Thorney’s response is that the appeal is mistaken. It asserts that the judge knew it was not a Part 36 offer and that it was he who proposed – and ordered – that Thorney should be entitled to its costs from 1 April 2012 (which was 23 days from the offer). He is said to have made a proper and informed exercise of discretion.

The background

5.

There is no need to detail the substantive issues that led to the trial, but in outline the story was as follows.

6.

In 2008, Mr Saigol bought a 20-year old BMW saloon that he intended to race. Thorney specialises in tuning BMW and Vauxhall cars and prepares them for races. Mr Saigol took his BMW to Thorney to have it converted into a car fit for racing. He had a meeting in August 2008 with Mr Thorne (of Thorney) at which they discussed what was to be done, following which Thorney commenced the work. Upon its completion, however, Thorney refused to return the car to Mr Saigol unless he paid him a sum above that which Mr Saigol claimed was agreed. Mr Saigol did not pay it. Thorney then advertised the car for sale.

7.

That led to Mr Saigol, then acting in person, issuing a claim form on 30 October 2009 asking for the return of his car and claiming ‘expenses’ of £2,230. On 3 November 2009, he obtained an interim injunction restraining Thorney from selling the car. Thorney defended the proceedings, originally acting by Mr Thorne in person.
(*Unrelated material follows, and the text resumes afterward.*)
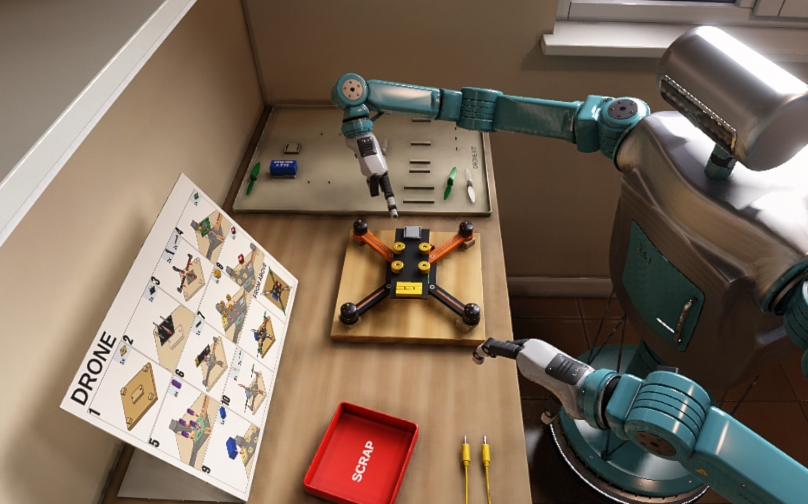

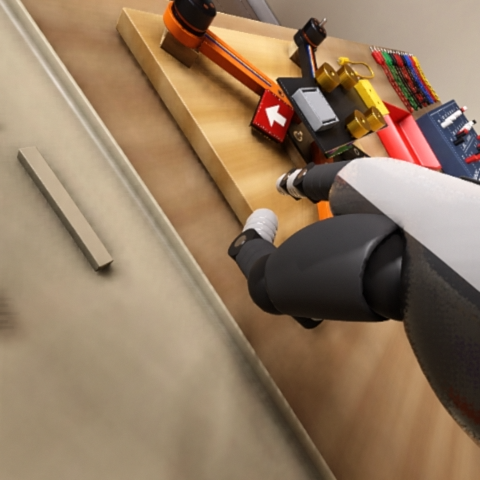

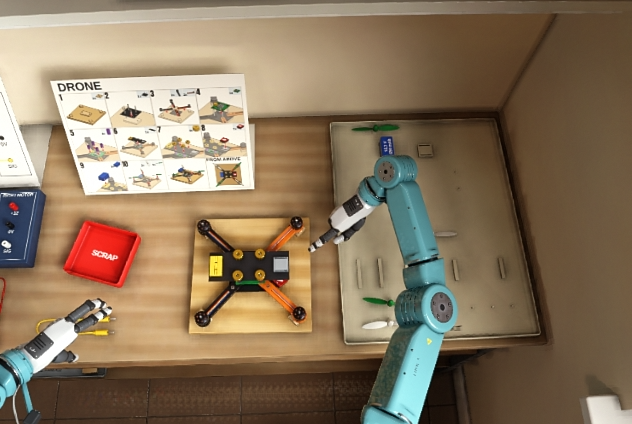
By autumn 2011, Mr Saigol was represented by solicitors, Taylor Walton, who prepared amended particulars of claim, and Thorney retained Geoffrey Leaver Solicitors LLP (‘Geoffrey Leaver’), who served an amended defence and counterclaim. In addition to claiming the return of the car, Mr Saigol claimed damages for breach of contract; and Thorney counterclaimed for payment of the sum it said was still due.

8.

On 7 March 2012, there was an unsuccessful mediation. It was attended on Mr Saigol’s behalf by Taylor Walton and his mother. Thorney was represented by Geoffrey Leaver. A case management conference (‘CMC’) was due to be held at 3 pm on the following day, 8 March.

9.

At 1.48 pm on 8 March, Thorney’s solicitors, Geoffrey Leaver, emailed to Mr Saigol’s solicitors, Taylor Walton, an open, four-page offer letter. It referred to the CMC listed for 3.00 pm that afternoon. It referred to the unsuccessful mediation held the previous day. It asserted Thorney’s confidence in its case and said that, if the offer it made was not accepted, Thorney would proceed with its claim. It said the offer was made out of commercial considerations.

10.

The offer was as follows:

‘1. The Car is to be released to your client free from all and any liens and claims by our client upon our client acknowledging receipt of the sealed consent order recording these terms;

2.

Our client will pay to your client, without any admission of liability or wrongdoing, the sum of £2,000 within 14 days from the date of a sealed consent order recording these terms;

3.

These terms are in full and final settlement of all disputes that either party has against the other; and

4.

Each party is to pay their own costs.

We are instructed that this offer shall remain open to be accepted until 12 noon on Friday 9 March 2012, following which it will lapse without further notice. This is to reflect the commercial reality that our client will at this stage need to incur further expense in these proceedings.’

11.

The letter continued by identifying the issues in the litigation and raising proposals as to how questions relating to the adducing of expert evidence were to be resolved.

12.

The CMC took place, attended by Taylor Walton for Mr Saigol and Geoffrey Leaver for Thorney.

13.

Thorney’s offer was not accepted and lapsed. The trial took place over 17 and 18 January 2013. Judgment was reserved and delivered orally on 1 February 2013. The judge held Thorney liable to pay Mr Saigol damages of £745 for the cost of racing days he had been unable to attend and for the wear and tear to the car consequential upon Thorney allowing it to be raced. He found Mr Saigol liable to pay Thorney £15,750 by way of the price for the work done, of which he had already paid £14,200, leaving a balance of £1,550 still due. As to that, the judge deducted £1,175 for poor workmanship and so awarded Thorney only £375. He applied the set off referred to in [2] above, resulting in the order for the payment by Thorney to Mr Saigol of damages of £370.

14.

At the conclusion of his judgment, and before hearing argument on costs, the judge said this:

‘27. … I will hear the parties on costs, but at present I am not disposed to make any order save that [Mr Saigol] should have his costs of the original injunction hearing. Thereafter his claim was largely misconceived. As to [Mr Thorne], he was wrongly asking [Mr Saigol] for sums to which I have found that he was not entitled, and holding on to his car because he would not pay them. Had he asked for a few hundred pounds extra rather than £5,000 or more, no doubt [Mr Saigol] would have paid.’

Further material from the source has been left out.